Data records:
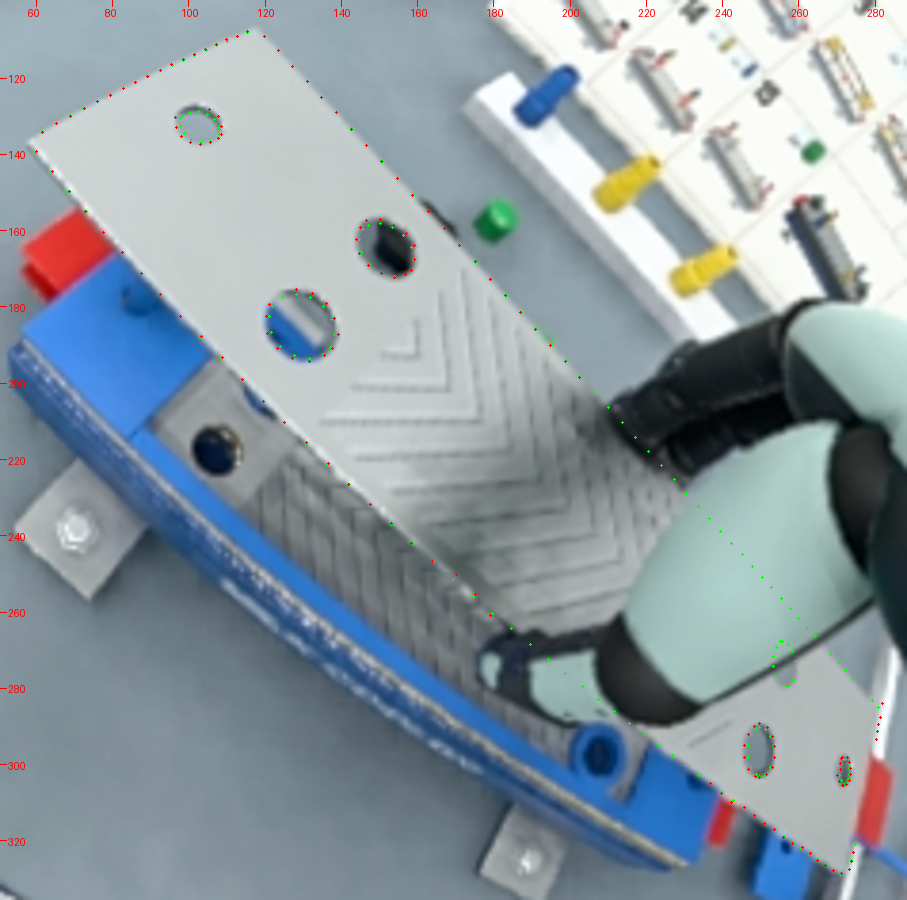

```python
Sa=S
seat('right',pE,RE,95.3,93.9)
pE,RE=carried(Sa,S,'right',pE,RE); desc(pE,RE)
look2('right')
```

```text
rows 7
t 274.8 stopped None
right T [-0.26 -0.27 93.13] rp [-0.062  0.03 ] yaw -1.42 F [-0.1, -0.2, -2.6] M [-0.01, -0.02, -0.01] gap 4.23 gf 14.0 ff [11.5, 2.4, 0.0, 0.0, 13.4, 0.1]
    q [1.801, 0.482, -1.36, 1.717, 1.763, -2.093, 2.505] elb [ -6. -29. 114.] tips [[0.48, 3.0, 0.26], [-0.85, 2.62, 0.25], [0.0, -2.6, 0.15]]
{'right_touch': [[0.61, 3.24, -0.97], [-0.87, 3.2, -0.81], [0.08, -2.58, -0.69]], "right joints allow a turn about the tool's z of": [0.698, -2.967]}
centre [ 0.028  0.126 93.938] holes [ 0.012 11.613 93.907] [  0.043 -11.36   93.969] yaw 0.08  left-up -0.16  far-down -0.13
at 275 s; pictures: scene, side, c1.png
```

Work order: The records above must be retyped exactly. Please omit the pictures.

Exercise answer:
```python
Sa=S
seat('right',pE,RE,95.3,93.9)
pE,RE=carried(Sa,S,'right',pE,RE); desc(pE,RE)
look2('right')
```

```text
rows 7
t 274.8 stopped None
right T [-0.26 -0.27 93.13] rp [-0.062  0.03 ] yaw -1.42 F [-0.1, -0.2, -2.6] M [-0.01, -0.02, -0.01] gap 4.23 gf 14.0 ff [11.5, 2.4, 0.0, 0.0, 13.4, 0.1]
    q [1.801, 0.482, -1.36, 1.717, 1.763, -2.093, 2.505] elb [ -6. -29. 114.] tips [[0.48, 3.0, 0.26], [-0.85, 2.62, 0.25], [0.0, -2.6, 0.15]]
{'right_touch': [[0.61, 3.24, -0.97], [-0.87, 3.2, -0.81], [0.08, -2.58, -0.69]], "right joints allow a turn about the tool's z of": [0.698, -2.967]}
centre [ 0.028  0.126 93.938] holes [ 0.012 11.613 93.907] [  0.043 -11.36   93.969] yaw 0.08  left-up -0.16  far-down -0.13
at 275 s; pictures: scene, side, c1.png
```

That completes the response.